The process 800 includes obtaining partial curvature data corresponding to partial curvatures of at least one of a front portion of a vehicle or a rear portion of a vehicle (step 802), according to some embodiments. In some embodiments, the partial curvature data relates to actual partial curvatures of the vehicle (e.g., a path of a first portion of the vehicle, a turn of a first portion of the vehicle, etc.). In some embodiments, step 802 is performed by the controller 402 by obtaining an actual front frame curvature C_F of the front frame portion 14 or an actual rear frame curvature C_R of the rear frame portion 16 of the vehicle 10. For example, the controller 402 may receive a GNSS curvature (e.g., positional data, GNSS coordinate data, etc.) corresponding to the actual front frame curvature C_F of the front frame portion 14 or the actual rear frame curvature C_R of the rear frame portion 16 from a GPS sensor of the vehicle 10 configured to move the with front frame portion 14 or the rear frame portion 16 respectively. In other embodiments, step 802 is performed by the controller 402 by receiving sensor data associated with the vehicle 10 and determining the partial curvature data corresponding to the front frame curvature C_F of the front frame portion 14 or the rear frame curvature C_R of the rear frame portion 16.

The process 800 includes determining an articulation angle between the front portion and the rear portion (step 804), according to some embodiments. In some embodiments, the articulation angle may be determined based on the partial curvature data obtained during step 804. For example, the articulation angle may be determined using the partial curvature data and static data associated with the front portion and the rear portion of the vehicle (e.g., lengths of the first portion and the second portion of the vehicle, drivetrain attributes of the first portion and the second portion of the vehicle, etc.). In some embodiments, step 804 is performed by the controller 402 to determine the articulation angle γ between the front frame portion 14 and the rear frame portion 16 of the vehicle 10 based on the partial curvature data corresponding to the front frame curvature C_F of the front frame portion 14 or the rear frame curvature C_R of the rear frame portion 16.

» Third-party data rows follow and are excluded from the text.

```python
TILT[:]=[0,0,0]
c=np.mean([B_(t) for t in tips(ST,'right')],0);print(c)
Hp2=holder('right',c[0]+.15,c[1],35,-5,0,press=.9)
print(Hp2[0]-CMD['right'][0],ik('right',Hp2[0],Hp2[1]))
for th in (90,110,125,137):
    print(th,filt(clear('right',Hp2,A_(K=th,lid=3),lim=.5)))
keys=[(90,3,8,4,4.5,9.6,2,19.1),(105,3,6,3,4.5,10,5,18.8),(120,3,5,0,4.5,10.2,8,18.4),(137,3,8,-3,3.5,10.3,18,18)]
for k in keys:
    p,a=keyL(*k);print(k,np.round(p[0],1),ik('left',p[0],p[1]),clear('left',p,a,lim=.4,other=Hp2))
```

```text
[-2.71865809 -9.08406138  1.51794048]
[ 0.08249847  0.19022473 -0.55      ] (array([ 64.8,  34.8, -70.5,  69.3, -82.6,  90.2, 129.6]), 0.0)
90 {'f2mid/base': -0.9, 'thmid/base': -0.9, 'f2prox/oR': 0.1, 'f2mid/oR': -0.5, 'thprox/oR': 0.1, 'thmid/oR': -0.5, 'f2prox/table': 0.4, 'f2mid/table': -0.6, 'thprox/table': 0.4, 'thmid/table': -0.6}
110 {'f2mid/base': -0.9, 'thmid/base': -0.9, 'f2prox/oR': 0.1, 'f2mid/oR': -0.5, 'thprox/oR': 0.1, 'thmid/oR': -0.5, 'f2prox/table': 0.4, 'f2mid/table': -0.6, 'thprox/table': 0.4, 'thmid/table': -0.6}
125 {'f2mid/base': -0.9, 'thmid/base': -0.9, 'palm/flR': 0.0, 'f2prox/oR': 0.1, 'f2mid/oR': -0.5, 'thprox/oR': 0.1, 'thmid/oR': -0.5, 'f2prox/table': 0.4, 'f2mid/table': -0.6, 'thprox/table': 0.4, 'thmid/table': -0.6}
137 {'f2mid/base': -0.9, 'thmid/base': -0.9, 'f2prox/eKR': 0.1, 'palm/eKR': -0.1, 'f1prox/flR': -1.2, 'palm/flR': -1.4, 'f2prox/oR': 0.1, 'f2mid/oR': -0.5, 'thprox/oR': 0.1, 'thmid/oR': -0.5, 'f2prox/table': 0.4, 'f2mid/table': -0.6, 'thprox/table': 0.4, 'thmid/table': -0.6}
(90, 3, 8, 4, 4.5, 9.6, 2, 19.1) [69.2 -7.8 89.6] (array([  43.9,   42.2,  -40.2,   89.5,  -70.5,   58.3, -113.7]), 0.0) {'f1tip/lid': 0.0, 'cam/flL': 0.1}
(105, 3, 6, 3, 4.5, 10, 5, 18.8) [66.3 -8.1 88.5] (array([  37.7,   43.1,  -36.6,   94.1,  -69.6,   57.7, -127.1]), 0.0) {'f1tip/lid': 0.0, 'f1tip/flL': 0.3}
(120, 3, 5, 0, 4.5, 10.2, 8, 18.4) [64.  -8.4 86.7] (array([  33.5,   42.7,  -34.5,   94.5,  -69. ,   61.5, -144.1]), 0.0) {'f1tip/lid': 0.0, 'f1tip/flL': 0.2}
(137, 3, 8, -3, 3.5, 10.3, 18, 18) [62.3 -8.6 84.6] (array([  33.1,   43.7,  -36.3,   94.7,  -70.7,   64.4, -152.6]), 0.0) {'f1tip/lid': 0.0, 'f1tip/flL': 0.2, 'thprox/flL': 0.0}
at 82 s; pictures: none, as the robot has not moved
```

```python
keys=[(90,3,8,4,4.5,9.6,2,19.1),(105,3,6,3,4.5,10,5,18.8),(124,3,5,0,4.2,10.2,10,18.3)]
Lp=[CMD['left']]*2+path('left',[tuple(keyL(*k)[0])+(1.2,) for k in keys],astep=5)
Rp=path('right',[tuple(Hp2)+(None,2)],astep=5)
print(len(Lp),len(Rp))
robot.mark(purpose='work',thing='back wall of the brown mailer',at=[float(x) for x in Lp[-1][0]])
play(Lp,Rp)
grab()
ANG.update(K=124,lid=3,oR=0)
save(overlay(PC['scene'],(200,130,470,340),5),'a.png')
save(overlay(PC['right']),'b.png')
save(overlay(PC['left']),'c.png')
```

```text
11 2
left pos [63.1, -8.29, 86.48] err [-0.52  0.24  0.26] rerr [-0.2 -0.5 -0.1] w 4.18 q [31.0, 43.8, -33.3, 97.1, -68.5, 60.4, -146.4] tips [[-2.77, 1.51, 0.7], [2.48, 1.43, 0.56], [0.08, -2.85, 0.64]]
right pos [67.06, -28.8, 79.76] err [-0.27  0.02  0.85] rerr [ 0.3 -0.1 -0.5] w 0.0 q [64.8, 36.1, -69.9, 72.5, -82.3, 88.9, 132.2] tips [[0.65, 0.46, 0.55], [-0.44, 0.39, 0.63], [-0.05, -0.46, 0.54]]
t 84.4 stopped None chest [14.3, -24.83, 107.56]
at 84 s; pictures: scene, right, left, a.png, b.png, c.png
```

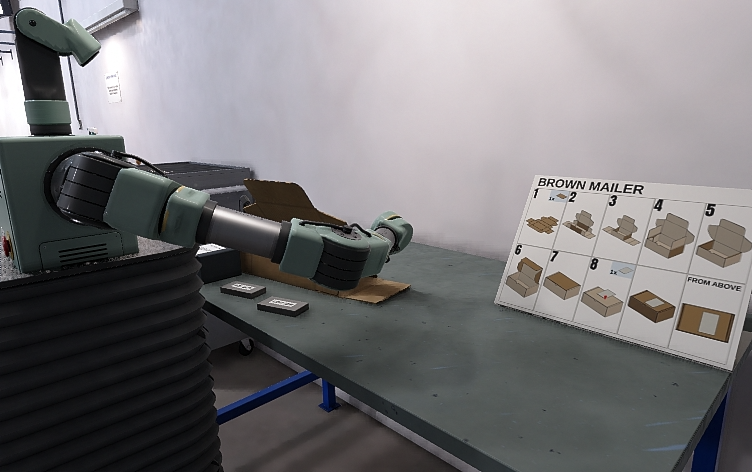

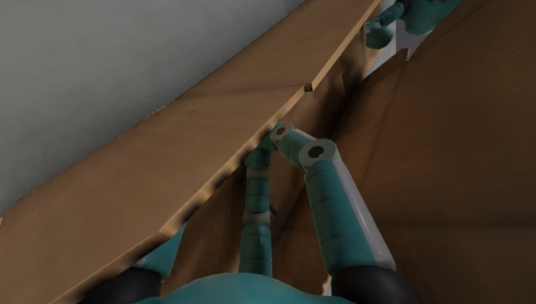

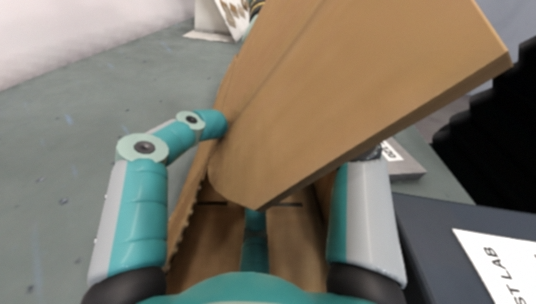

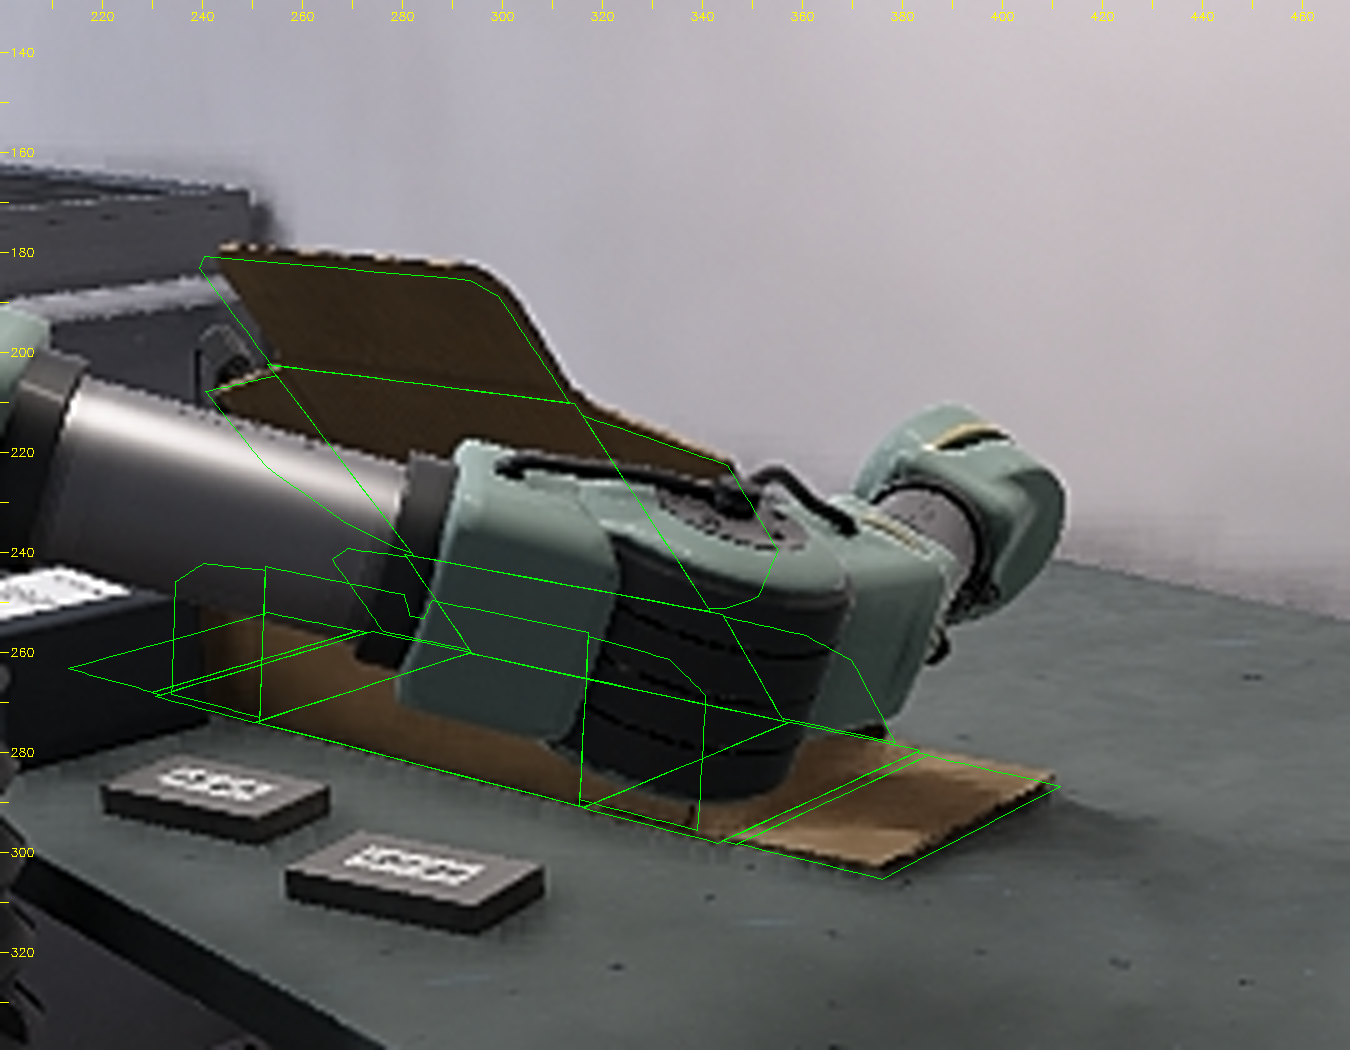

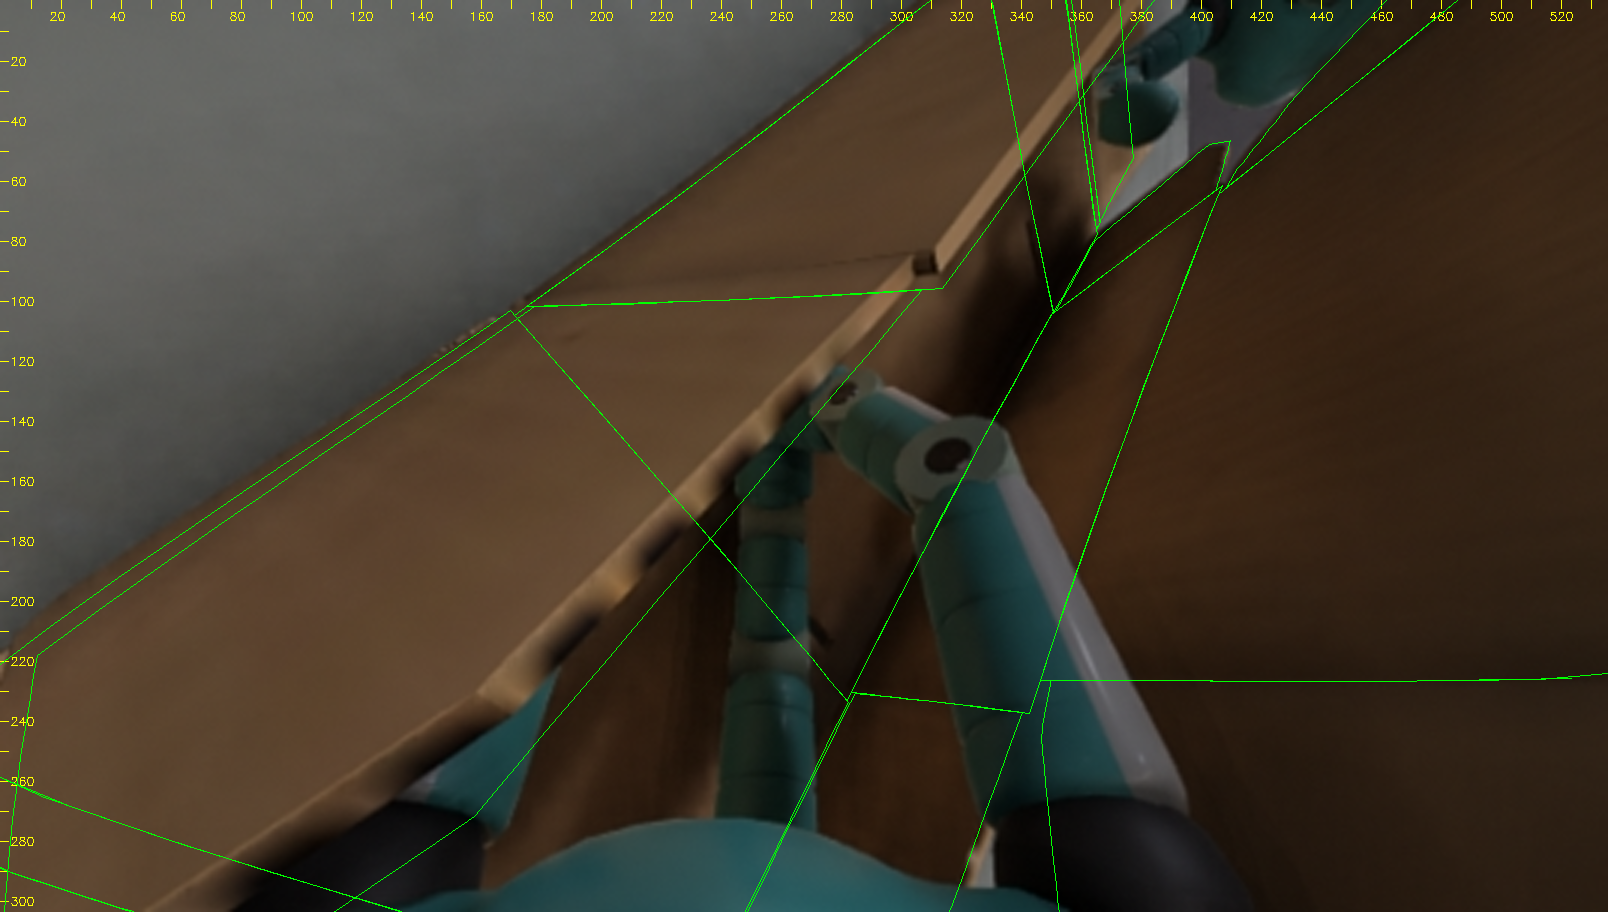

The process 800 includes determining curvature data corresponding to curvatures of the vehicle (step 806), according to some embodiments. In some embodiments, the curvature data may be determined based on the articulation angle determined in step 804. In some embodiment, the curvature data corresponds to the curvatures of an entirety of the vehicle (e.g., all of the vehicle, overall curvatures of the vehicle, etc.). For example, the curvature data may correspond to curvatures that are a composite of a first curvature of the first portion of the vehicle and a second curvature of the second portion of the vehicle. In some embodiments, step 806 is performed by the controller 402 to determine curvature data corresponding to the combined curvature C_C of the vehicle 10 based on the articulation angle γ between the front frame portion 14 and the rear frame portion 16. As a result, the controller 402 may determine the curvature data that corresponds to an entirety of the vehicle 10 which may be utilized to more accurately operate the vehicle 10. For example, when the vehicle 10 is operated according to the curvature that corresponds to the entirety of the vehicle 10, the vehicle 10 may be operated based on curvatures that the vehicle 10 will follow instead of front curvatures followed by the front frame portion 14 or rear curvatures followed by the rear frame portion 16 which may be different from the curvatures that the vehicle 10 will follow.

In some embodiments, step 806 includes filtering the curvature data to generate filtered curvature data. For example, a low pass filer may be applied to the curvature data to generate the filtered curvature data that includes less noise than the curvature data. The noise in the curvature data may be a result of noise in the partial curvature data. As a result, the filtered curvature data may be utilized to operate the vehicle in a smoother manner. In some embodiments, the controller 402 filters the curvature data to generate the filtered curvature data such that the controller 402 may operate the vehicle 10 based on the filtered curvature data which may result in smoother performance than when the vehicle 10 is operated based on the curvature data.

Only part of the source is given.